Après la réunion, Trump a chargé John Ratcliffe de se rendre en Israël. Le directeur de la CIA a rencontré Netanyahu et le chef du Mossad David Barnea pour discuter de divers scénarios notamment des frappes militaires, des opérations secrètes ou un renforcement des sanctions contre l’Iran.
Ces rencontres s’inscrivaient dans le prolongement d’un débat de longue date que Netanyahu avait eu avec les présidents américains pendant près de deux décennies dans le but de pousser Washington à soutenir une frappe militaire contre l’Iran. Face à la diminution du soutien, Netanyahu s’est concentré sur la conduite d’opérations secrètes notamment l’assassinat de scientifiques nucléaires iraniens et le sabotage d’installations sensibles. Toutefois, même si ces efforts ont pu retarder le programme nucléaire iranien, celui-ci est désormais plus proche que jamais de produire au moins six bombes nucléaires en un an.

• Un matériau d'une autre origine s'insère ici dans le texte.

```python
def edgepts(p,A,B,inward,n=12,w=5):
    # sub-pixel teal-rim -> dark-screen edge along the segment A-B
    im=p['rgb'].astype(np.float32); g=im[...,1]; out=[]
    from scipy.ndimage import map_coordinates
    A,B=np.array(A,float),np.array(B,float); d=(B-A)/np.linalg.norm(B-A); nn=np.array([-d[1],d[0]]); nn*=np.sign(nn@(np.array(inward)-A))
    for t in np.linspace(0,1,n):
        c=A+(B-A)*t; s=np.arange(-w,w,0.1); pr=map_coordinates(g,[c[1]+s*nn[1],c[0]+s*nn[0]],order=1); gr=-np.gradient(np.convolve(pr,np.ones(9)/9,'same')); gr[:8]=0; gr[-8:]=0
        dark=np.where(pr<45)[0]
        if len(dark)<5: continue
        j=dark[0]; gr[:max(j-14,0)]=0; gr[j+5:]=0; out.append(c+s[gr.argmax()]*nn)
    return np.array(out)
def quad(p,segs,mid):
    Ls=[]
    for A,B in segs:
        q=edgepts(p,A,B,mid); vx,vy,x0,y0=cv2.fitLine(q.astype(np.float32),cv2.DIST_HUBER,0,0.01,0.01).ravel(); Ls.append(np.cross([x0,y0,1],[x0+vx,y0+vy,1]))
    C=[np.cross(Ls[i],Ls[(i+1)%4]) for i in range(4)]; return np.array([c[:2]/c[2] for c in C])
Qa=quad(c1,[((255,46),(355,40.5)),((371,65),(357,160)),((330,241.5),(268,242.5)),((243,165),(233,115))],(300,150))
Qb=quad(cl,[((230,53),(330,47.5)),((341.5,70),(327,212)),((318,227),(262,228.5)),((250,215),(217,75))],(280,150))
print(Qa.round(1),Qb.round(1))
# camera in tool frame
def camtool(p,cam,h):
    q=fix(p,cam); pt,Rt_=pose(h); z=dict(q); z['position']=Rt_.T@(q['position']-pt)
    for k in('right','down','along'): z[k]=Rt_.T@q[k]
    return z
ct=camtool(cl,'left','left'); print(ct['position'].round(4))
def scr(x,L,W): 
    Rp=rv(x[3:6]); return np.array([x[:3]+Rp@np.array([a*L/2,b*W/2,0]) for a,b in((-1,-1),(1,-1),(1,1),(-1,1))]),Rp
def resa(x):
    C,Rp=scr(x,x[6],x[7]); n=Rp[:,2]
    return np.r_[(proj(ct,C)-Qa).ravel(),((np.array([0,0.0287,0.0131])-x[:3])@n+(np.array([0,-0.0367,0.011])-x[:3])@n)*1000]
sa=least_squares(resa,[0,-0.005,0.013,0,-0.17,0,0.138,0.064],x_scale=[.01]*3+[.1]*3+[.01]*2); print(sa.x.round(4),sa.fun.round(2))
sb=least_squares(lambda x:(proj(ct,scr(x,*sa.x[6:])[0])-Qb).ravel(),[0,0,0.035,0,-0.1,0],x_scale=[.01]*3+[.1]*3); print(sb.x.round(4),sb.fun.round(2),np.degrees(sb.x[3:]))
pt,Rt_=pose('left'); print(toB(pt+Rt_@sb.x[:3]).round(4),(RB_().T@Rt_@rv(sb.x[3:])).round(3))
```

Les responsables américains affirment qu’Israël, à lui seul, ne peut pas lancer une frappe dévastatrice sur les installations nucléaires iraniennes en utilisant uniquement une campagne de bombardements. L’Etat hébreu a demandé à plusieurs reprises la bombe bunker buster de 30 000 livres fabriquée aux États-Unis mais ne l’a pas encore reçue.
Israël a discuté avec les États-Unis de plusieurs options pour une frappe, y compris une opération conjointe impliquant des frappes aériennes appuyées par des raids de commandos, une version élargie d’une opération menée par Israël en Syrie l’année dernière pour détruire une installation du Hezbollah.
Lors de cette opération, Israël a utilisé des frappes aériennes pour détruire les défenses puis a envoyé des commandos par hélicoptère vers un site souterrain où ils ont placé des explosifs pour démanteler l’équipement de fabrication de missiles.
En attendant la fin des négociations
Cependant, les responsables américains ont averti que les commandos ne pourront pas atteindre tous les sites iraniens, d’autant plus que de l’uranium hautement enrichi est stocké à plusieurs endroits dans le pays. Pour assurer le succès de la mission, Israël a demandé un soutien aérien direct des États-Unis.
Malgré cela, les dirigeants militaires israéliens ont indiqué que la planification d’une opération de cette ampleur nécessiterait des mois de préparation tandis que Netanyahu faisait pression pour qu’elle soit menée le plus rapidement possible.
L’option commando étant écartée, les discussions ont commencé à se concentrer sur un plan B: une campagne de bombardements intensifs commençant début mai et durant plus d’une semaine avec la participation possible d’avions américains.
Pour le moment, tous les plans de Netanyahu sont suspendus et samedi 19 avril, le second round des négociations entre les Américains et les Iraniens aura lieu. Nul ne sait si ces négociations pourront aboutir et nul ne peut définitivement écarter l’option militaire que Trump laisse suspendue comme une épée de Damoclès au-dessus de la tête des responsables iraniens.